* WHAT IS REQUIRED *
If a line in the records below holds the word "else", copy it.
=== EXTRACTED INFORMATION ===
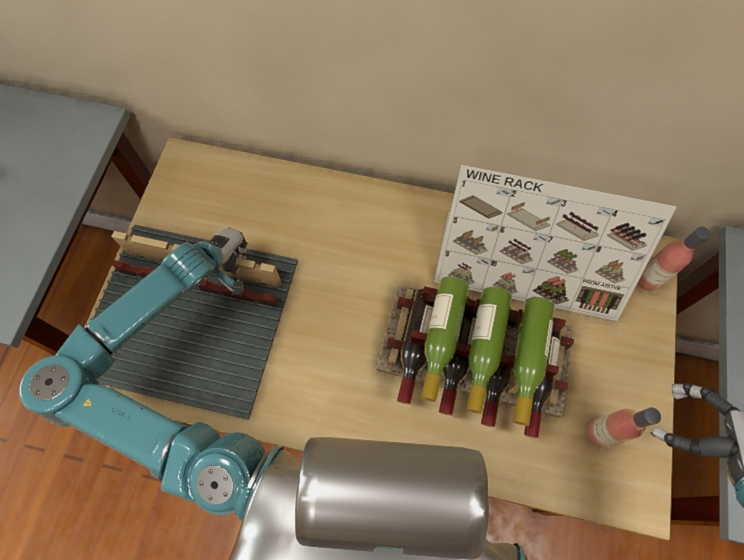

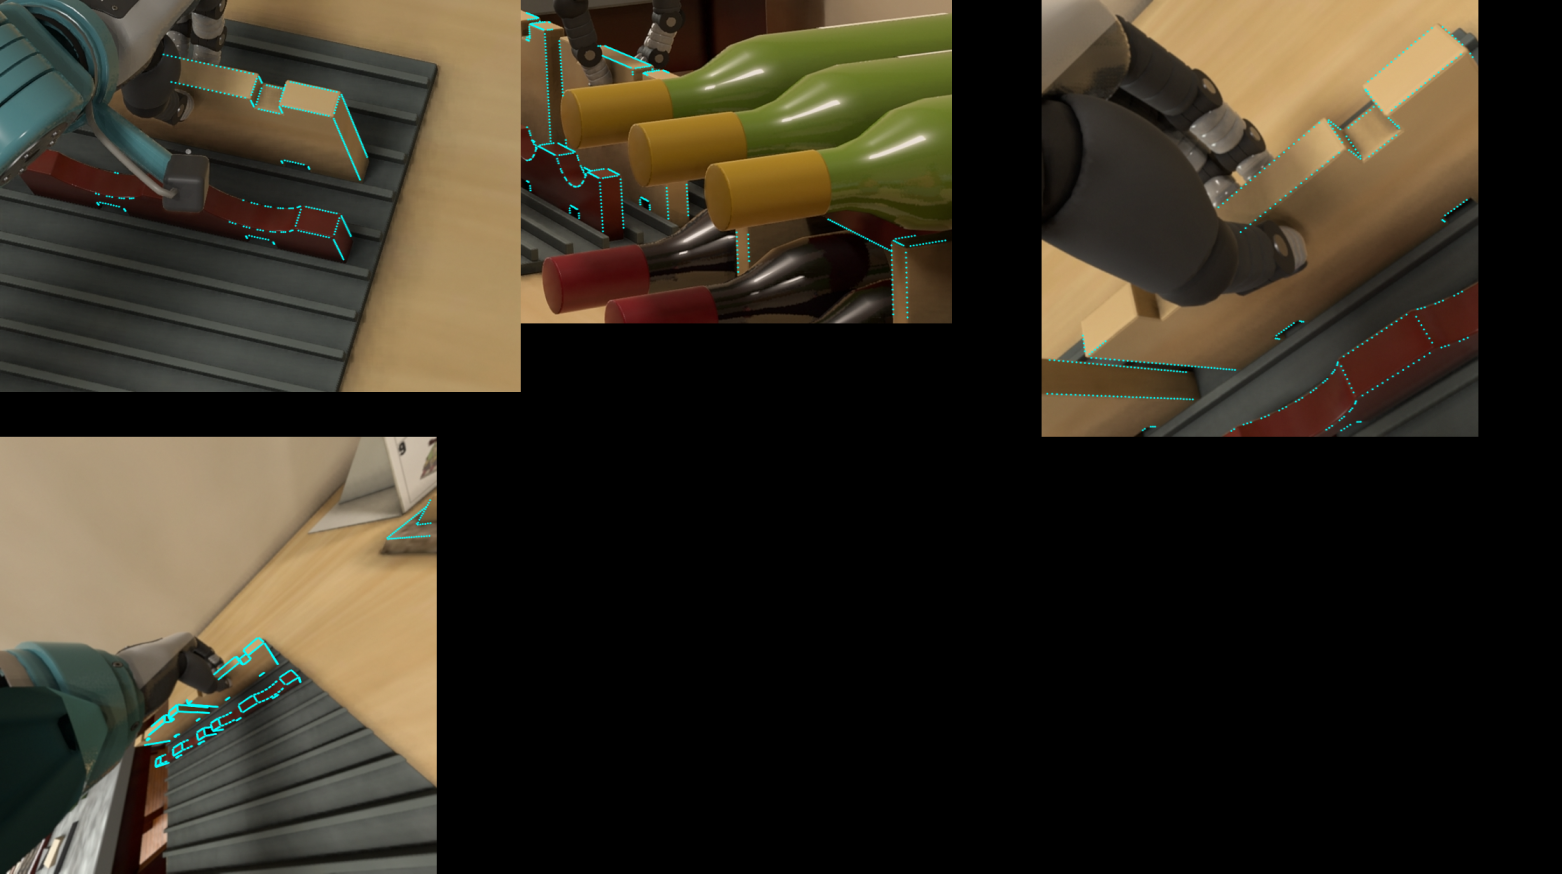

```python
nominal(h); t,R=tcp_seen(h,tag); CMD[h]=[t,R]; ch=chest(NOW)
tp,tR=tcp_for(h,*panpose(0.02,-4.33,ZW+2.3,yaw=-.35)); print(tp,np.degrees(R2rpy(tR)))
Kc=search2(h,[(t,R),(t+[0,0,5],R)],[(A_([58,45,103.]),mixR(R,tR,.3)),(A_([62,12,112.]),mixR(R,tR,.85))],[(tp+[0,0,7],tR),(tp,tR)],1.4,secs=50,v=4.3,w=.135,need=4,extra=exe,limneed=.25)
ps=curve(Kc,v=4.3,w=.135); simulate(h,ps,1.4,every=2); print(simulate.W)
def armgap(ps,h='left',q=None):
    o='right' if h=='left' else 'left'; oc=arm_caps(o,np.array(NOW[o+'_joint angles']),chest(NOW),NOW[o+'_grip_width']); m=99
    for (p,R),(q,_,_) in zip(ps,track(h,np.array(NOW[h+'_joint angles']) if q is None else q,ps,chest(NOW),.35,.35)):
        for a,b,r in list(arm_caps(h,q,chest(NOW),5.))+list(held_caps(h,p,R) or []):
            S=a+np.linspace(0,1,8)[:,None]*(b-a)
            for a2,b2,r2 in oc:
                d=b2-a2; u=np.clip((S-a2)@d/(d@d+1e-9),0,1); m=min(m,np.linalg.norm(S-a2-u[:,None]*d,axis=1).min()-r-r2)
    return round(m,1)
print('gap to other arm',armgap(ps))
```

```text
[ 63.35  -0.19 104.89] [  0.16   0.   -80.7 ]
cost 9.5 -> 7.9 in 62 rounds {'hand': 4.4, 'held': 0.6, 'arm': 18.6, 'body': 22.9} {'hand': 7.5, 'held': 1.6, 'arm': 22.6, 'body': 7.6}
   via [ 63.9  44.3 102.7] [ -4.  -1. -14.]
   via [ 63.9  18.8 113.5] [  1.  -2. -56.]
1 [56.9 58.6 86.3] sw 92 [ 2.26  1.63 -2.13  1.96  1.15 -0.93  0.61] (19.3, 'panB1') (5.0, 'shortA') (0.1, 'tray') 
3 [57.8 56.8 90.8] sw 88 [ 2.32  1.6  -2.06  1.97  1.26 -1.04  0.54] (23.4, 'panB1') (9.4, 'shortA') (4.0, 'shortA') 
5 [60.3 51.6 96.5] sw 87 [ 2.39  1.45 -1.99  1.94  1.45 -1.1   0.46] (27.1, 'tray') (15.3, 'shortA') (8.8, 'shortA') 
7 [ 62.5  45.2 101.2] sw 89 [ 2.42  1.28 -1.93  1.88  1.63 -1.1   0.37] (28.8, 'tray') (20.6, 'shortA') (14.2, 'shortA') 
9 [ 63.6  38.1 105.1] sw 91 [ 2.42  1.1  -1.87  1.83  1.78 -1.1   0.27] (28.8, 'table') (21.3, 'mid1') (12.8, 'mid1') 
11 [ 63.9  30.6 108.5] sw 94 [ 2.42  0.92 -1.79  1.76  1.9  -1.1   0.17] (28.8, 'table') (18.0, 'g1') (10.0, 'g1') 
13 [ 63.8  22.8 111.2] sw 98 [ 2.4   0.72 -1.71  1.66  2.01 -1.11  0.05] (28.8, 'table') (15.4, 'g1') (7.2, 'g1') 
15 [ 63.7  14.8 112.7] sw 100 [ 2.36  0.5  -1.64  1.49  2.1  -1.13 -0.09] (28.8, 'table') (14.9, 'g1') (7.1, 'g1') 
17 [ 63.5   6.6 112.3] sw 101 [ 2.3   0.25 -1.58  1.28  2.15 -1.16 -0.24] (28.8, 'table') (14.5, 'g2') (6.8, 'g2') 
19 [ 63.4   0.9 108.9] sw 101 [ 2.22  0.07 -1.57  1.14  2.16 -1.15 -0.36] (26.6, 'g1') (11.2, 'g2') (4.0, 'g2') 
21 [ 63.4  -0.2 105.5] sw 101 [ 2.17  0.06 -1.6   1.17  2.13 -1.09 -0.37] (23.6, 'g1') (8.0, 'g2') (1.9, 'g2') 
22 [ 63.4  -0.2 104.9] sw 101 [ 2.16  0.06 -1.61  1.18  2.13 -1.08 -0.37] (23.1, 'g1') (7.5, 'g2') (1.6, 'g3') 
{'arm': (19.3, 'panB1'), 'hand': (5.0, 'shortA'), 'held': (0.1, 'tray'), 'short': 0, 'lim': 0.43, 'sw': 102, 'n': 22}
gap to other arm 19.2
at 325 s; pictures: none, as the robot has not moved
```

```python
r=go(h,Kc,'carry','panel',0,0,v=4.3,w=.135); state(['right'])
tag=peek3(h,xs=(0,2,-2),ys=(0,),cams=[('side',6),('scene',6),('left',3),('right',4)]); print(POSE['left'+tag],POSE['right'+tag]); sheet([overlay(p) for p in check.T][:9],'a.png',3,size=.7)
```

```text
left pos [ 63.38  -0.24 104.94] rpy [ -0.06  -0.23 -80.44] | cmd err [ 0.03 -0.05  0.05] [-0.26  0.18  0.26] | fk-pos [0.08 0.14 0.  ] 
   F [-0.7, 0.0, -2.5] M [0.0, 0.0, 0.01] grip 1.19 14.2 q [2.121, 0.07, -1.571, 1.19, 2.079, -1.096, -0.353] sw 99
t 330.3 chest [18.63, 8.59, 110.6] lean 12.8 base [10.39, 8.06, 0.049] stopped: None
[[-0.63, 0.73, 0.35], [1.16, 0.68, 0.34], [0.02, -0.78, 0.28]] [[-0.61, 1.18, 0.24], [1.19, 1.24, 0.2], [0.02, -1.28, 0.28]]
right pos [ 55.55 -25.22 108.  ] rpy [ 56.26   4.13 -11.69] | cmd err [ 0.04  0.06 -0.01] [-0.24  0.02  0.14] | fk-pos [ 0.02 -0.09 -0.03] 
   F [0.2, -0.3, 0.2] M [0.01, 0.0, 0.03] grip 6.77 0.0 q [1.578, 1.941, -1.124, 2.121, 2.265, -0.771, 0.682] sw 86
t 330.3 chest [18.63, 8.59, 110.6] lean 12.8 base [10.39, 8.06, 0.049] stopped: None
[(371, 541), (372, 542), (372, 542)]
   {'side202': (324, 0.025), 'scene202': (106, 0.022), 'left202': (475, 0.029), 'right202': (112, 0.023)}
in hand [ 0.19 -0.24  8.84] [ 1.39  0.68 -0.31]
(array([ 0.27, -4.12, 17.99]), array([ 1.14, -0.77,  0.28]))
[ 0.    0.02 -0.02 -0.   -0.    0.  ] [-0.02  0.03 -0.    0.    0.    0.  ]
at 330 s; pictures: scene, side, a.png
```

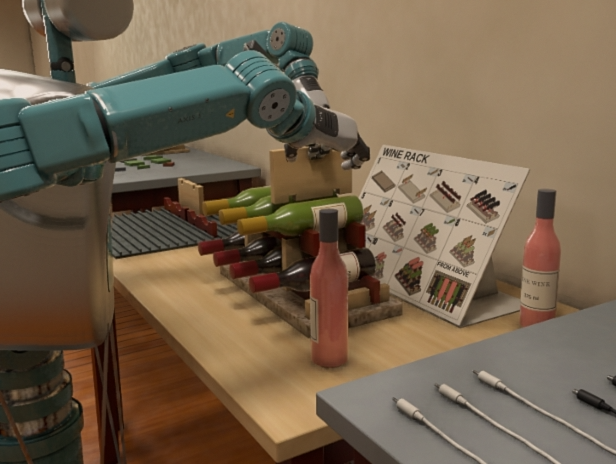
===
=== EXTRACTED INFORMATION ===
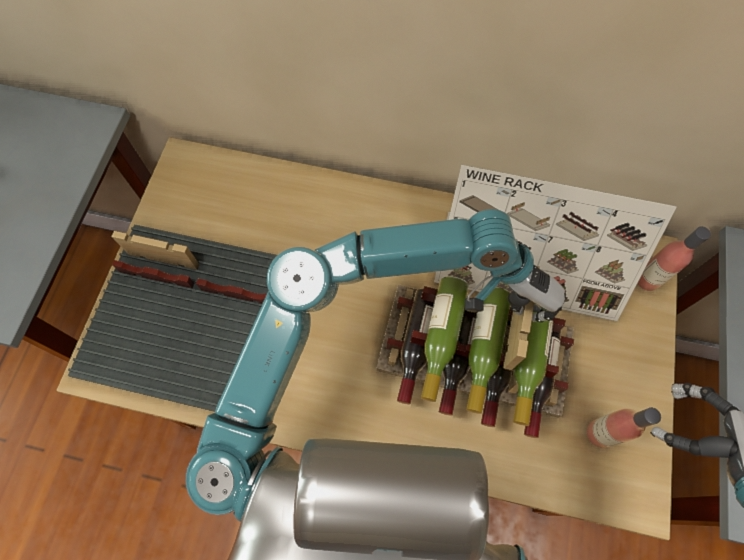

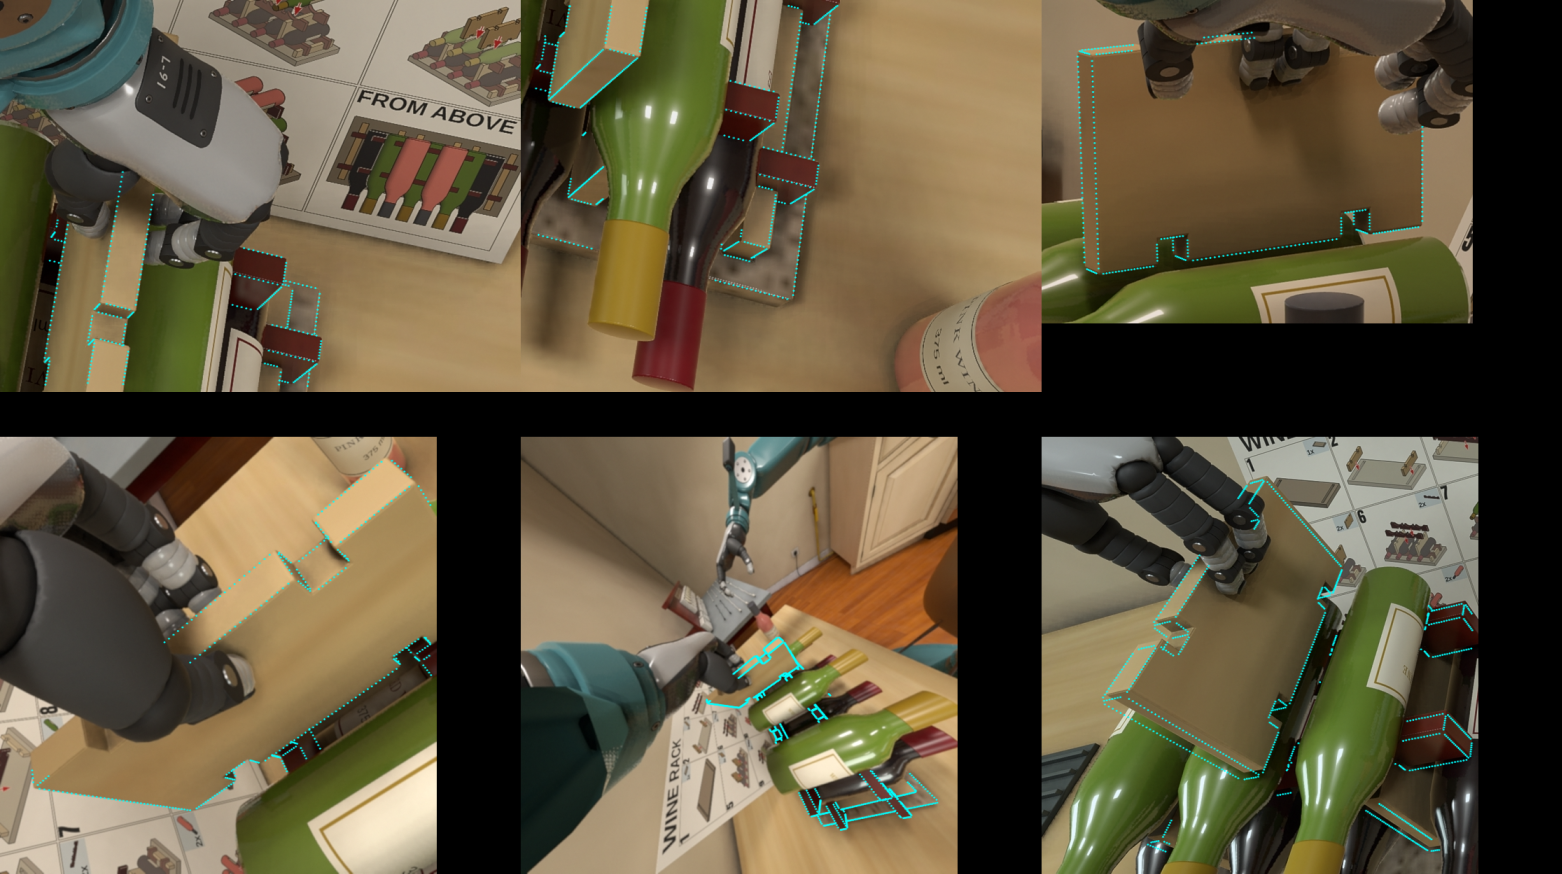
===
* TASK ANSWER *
    o='right' if h=='left' else 'left'; oc=arm_caps(o,np.array(NOW[o+'_joint angles']),chest(NOW),NOW[o+'_grip_width']); m=99
    for (p,R),(q,_,_) in zip(ps,track(h,np.array(NOW[h+'_joint angles']) if q is None else q,ps,chest(NOW),.35,.35)):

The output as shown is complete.